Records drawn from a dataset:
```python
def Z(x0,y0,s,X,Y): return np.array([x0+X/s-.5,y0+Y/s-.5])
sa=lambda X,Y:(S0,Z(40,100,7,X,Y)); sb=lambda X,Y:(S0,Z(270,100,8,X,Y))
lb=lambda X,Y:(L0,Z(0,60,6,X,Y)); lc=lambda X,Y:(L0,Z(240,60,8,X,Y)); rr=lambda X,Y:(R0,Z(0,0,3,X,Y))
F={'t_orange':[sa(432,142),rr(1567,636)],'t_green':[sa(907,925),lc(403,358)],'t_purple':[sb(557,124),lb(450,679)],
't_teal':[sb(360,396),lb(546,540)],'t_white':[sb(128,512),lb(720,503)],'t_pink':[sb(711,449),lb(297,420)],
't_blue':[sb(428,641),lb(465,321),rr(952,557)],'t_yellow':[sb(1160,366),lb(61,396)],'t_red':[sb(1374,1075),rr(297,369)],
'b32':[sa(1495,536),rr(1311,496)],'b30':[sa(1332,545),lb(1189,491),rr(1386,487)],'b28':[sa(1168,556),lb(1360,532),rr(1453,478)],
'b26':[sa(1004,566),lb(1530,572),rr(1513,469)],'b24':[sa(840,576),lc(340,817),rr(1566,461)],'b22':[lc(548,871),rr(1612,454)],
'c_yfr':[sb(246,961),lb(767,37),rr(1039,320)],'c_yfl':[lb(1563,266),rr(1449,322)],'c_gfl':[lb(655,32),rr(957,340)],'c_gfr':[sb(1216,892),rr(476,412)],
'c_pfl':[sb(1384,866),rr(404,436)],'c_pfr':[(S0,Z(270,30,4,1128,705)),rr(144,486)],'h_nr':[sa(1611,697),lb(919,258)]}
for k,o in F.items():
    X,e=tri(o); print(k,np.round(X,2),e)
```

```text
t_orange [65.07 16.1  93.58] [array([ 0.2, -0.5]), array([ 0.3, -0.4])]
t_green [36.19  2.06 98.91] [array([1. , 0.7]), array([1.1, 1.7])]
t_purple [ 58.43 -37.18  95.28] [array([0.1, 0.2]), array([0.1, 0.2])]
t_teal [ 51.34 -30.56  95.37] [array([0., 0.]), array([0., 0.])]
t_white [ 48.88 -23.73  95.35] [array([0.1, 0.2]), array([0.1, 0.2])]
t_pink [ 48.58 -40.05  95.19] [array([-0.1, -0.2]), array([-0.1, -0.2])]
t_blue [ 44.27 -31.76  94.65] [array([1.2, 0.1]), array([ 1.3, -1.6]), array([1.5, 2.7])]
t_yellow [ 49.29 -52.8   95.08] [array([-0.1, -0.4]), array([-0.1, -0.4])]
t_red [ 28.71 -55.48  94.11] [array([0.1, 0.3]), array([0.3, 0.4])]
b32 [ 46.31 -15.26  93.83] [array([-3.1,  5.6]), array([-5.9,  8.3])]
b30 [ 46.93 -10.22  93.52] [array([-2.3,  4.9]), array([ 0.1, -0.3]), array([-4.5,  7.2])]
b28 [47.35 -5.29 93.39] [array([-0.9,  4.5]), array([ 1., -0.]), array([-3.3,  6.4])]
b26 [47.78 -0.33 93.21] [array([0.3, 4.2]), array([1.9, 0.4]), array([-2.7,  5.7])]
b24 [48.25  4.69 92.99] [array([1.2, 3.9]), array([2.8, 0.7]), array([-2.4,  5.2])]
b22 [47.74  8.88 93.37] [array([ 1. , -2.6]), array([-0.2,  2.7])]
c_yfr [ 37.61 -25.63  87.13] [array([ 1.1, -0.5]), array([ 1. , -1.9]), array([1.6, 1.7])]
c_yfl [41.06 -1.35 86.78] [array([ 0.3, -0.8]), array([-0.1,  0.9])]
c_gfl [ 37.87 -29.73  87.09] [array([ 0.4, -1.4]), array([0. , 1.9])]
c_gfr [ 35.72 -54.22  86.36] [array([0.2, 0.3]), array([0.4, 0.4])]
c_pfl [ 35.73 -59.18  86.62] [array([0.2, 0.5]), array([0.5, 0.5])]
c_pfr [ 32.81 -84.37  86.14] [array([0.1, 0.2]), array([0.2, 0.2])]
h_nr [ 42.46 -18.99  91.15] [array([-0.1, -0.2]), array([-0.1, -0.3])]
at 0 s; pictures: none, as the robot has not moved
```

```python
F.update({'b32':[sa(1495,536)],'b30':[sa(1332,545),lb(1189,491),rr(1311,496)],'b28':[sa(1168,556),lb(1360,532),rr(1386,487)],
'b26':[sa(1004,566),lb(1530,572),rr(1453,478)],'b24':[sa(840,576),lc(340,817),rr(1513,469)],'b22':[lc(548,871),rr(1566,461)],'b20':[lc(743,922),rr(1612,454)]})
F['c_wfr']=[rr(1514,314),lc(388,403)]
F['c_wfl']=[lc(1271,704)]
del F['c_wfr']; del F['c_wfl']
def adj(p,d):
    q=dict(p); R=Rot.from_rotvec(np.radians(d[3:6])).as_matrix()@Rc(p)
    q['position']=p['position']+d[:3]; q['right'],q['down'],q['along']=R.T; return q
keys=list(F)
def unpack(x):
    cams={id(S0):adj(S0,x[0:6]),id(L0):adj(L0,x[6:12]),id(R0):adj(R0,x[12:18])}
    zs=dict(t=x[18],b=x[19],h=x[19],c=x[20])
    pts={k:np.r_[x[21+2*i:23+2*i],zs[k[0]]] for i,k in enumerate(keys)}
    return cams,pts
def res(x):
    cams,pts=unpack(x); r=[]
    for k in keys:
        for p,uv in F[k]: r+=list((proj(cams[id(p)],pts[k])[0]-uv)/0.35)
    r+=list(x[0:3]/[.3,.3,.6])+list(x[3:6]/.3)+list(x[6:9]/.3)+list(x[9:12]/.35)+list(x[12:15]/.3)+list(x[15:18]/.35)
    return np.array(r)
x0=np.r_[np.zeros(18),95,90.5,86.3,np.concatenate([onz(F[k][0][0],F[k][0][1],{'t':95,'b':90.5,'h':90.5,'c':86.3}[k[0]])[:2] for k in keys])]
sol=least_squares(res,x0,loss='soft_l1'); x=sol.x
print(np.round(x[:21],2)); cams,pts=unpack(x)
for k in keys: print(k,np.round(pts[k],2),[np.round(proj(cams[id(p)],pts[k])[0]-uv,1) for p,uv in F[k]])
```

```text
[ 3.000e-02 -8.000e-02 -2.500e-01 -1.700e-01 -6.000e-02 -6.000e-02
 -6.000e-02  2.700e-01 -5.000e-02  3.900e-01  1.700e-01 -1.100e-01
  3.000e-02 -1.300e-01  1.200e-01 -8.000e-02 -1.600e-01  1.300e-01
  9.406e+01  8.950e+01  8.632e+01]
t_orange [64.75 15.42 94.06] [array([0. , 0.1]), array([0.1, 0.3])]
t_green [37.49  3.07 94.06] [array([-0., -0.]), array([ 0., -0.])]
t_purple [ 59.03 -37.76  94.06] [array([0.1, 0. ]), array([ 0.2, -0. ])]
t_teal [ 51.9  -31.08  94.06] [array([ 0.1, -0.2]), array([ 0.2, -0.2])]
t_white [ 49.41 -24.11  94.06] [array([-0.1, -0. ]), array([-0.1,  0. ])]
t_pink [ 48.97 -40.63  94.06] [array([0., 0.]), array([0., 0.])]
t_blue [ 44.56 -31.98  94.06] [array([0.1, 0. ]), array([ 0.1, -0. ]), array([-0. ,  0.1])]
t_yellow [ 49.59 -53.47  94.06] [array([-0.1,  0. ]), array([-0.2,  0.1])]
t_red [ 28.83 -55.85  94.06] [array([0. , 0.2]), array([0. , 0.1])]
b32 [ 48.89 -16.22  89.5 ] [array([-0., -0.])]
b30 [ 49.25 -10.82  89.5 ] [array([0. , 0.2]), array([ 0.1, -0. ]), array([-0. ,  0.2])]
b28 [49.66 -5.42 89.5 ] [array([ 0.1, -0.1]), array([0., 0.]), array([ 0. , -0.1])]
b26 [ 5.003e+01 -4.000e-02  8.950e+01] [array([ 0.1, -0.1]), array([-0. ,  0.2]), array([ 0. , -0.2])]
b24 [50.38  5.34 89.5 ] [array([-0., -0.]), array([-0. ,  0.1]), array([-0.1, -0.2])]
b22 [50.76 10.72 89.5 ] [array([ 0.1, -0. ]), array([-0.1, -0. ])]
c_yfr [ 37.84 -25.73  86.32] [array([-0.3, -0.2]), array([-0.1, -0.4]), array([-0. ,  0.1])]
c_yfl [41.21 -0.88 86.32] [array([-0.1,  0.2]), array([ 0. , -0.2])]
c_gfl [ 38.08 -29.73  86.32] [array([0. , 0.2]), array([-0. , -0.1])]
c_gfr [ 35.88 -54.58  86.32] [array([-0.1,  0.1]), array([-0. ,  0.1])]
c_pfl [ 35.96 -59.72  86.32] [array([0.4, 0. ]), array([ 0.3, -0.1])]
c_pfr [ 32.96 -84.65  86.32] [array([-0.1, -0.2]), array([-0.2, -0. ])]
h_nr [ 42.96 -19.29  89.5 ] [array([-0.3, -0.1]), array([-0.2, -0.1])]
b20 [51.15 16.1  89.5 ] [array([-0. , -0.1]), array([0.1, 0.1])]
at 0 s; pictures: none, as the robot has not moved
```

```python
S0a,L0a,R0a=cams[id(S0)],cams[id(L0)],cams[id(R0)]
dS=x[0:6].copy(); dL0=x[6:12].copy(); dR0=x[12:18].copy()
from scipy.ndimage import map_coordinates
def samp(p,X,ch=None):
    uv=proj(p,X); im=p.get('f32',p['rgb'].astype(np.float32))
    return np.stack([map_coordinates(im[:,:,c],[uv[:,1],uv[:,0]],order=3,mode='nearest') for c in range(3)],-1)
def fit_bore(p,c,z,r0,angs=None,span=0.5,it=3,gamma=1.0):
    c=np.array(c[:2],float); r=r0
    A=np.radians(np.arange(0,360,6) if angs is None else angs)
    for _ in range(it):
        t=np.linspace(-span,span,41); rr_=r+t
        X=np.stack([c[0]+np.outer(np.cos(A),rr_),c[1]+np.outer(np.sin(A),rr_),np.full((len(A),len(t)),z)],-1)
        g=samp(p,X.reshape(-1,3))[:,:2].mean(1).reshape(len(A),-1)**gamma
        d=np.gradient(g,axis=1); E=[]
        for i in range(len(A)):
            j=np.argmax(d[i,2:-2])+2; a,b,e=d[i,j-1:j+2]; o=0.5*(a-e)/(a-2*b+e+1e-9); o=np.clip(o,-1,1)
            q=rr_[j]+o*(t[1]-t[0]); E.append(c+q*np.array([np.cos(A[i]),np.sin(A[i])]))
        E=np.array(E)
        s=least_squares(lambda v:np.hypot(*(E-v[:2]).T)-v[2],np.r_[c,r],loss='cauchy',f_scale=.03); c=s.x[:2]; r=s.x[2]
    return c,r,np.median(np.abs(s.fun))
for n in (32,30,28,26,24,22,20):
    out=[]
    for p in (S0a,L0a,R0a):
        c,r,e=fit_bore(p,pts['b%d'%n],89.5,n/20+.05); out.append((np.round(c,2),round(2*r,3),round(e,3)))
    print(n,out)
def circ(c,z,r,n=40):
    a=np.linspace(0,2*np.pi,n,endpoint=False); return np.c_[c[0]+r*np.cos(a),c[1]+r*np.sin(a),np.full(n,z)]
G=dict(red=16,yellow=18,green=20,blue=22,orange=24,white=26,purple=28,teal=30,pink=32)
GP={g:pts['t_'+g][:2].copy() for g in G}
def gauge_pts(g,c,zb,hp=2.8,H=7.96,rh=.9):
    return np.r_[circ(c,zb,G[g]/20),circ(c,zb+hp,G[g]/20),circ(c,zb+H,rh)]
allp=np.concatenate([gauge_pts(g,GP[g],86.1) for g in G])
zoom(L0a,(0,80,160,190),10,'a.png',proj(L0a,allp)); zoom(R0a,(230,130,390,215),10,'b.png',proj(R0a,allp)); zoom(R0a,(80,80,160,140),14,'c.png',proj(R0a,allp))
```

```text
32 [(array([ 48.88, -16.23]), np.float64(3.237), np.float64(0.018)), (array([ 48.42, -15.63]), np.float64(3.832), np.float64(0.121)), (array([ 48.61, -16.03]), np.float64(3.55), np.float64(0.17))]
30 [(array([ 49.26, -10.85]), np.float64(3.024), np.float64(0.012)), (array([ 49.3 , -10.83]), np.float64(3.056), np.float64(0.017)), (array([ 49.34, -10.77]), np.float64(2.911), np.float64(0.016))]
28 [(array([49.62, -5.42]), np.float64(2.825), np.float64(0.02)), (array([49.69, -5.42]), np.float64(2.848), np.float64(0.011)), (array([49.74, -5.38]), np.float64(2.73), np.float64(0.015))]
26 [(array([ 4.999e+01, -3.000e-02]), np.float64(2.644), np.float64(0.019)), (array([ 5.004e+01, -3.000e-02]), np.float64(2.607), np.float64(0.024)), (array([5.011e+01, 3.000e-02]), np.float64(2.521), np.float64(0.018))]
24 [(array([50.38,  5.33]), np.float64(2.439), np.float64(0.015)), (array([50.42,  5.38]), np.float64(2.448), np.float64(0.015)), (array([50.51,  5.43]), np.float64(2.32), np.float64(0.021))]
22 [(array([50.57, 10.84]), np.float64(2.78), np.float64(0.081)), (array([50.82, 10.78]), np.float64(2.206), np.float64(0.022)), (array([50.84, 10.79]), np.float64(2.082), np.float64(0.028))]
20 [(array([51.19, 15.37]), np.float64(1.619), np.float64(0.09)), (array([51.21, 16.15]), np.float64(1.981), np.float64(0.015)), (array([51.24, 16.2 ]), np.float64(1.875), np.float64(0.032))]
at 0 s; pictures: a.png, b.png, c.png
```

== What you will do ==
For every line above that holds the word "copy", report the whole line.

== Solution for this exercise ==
dS=x[0:6].copy(); dL0=x[6:12].copy(); dR0=x[12:18].copy()
GP={g:pts['t_'+g][:2].copy() for g in G}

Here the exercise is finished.